Di sisi lain, Pembangunan merupakan salah satu Upaya peningkatan kualitas hidup masyarakat Indonesia dimana aspek penunjang kehidupam merupakan hal yang penting untuk di sediakan. Negara Harus menjamin ketersediaan berbagai fasilitas, pendidikan kesehatan, akses Jalan, Energi listrik, energi Bahan Bakar, Tambang, Industri, Ketersediaan Bahan Pokok, Ketersediaan Air, dan lainnya.

“Semua fasilitas tersebut terkadang berkaitan dengan pemilihan lokasi bahan dan aspek kemanfaatan nya, sehingga sering bersinggungan dengan Lahan yang sudah ditempati sebagai tempat tinggal masyarakat, hal ini yang kemudian menjadi dilema, meskipun Negara Memiliki kewenangan untuk Mengambil Hak Atas Kepemilikan Tanah yang akan digunakan fasilitas Umum Kepentingan Negara, namun saat ini Aspek Sosial yang berhubungan dengan HAK Azasi menjadi pertimbangan Tambahan. Untuk itu dalam penggunaan lahan yang akan digunakan oleh negara,Ā  memiliki aturan adanya ganti rugi diatas rata rata NJOP tanah itu sendiri, yang diharapkan agar masyarakat tidak dirugikan secara materil. Bahkan masyarakat sering menyebutkan dengan ganti untung,” kata Dede.

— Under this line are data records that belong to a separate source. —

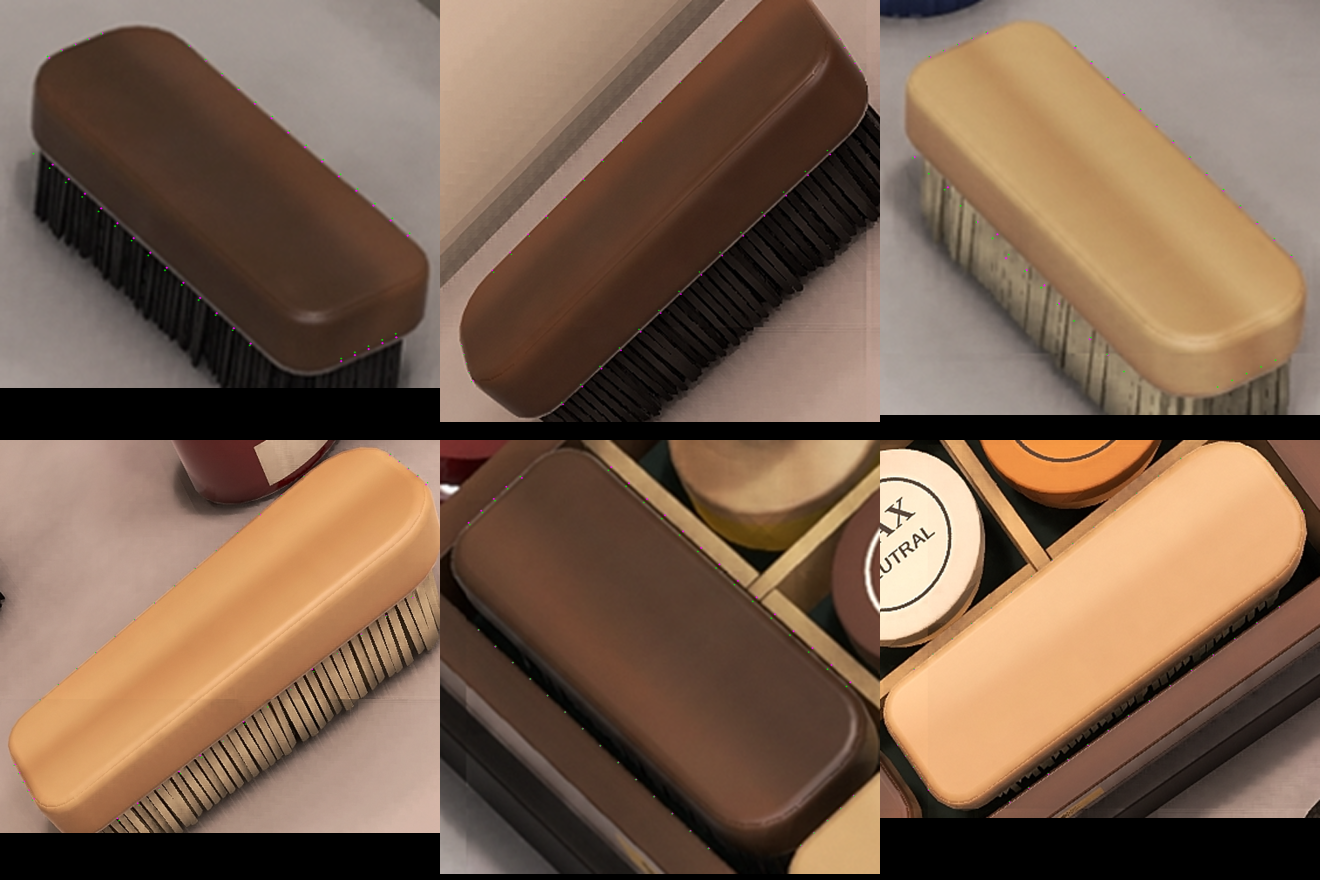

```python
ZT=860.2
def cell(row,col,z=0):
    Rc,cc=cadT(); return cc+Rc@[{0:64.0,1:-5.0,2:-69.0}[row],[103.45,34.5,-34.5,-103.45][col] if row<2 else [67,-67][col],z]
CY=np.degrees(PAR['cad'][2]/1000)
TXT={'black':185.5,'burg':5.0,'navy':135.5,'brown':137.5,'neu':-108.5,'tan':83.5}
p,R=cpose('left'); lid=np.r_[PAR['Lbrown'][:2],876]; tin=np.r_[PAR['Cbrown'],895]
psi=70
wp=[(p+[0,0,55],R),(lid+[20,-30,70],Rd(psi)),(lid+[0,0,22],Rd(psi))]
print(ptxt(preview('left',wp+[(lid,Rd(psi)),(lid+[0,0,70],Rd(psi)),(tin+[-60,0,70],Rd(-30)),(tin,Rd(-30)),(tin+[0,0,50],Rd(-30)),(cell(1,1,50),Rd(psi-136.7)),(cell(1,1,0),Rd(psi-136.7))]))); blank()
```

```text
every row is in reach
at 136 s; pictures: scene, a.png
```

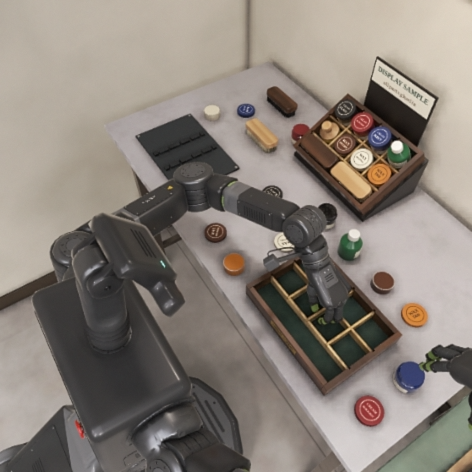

Salah satu Kebermanfaatan Bendungan memiliki: 1. Penyimpanan air, 2. Sebagai pengendalian banjir, 3. Irigasi pertanian perikanan, 4. Produksi listrik, 5. Pengendalian puing, 6. Rekreasi. Dan perlu diingat Dampak lingkungan yang disebabkan dari Pembangunan Bendungan Jauh Lebih Kecil dibandingkam dengan Pertambangan ataupun Pembangunan yang lainnya

Lanjut Dede, terlepas dari Pro dan Kontra Soal Dukungan Bendungan Pasirkopo, pihaknya menyampaikan Kepada pemerintah bahwa Landasan yang Harus dipakai sebagai Pegangan dalam Rencana Pembangunan Proyek Strategis Nasional adalah Aspek Kepentingan Negara dan Aspek Yuridisnya, sehingga Negara Hadir dalam menentukan Kepentingan yang Lebih Besar, dibandingkan dengan Kepentingan Lain nya. Jangan sampai Negara terombang ambing dalam Aspirasi aspirasi yang pro dan kontra, apalagi pemerintah sudah malakukan kajian fisik dan sosial, sehingga Negara tidak boleh Ragu dalam merencanakan pembangunan untuk kepentingan Masyarakat Indonesia secara Umum.

“Semoga semua stakeholder mampu menurunkan ego masing masing dan memilih serta manimbang kebermanfaatan dari sebuah pembangunan, perubahan sebuah keniscayaan, namun bagaimana kita mempu mamaksimalkan ditengah perubahan tersebut demi keberlangasungan kehidupan kedepan yang lebih Baik,” tutup Dede.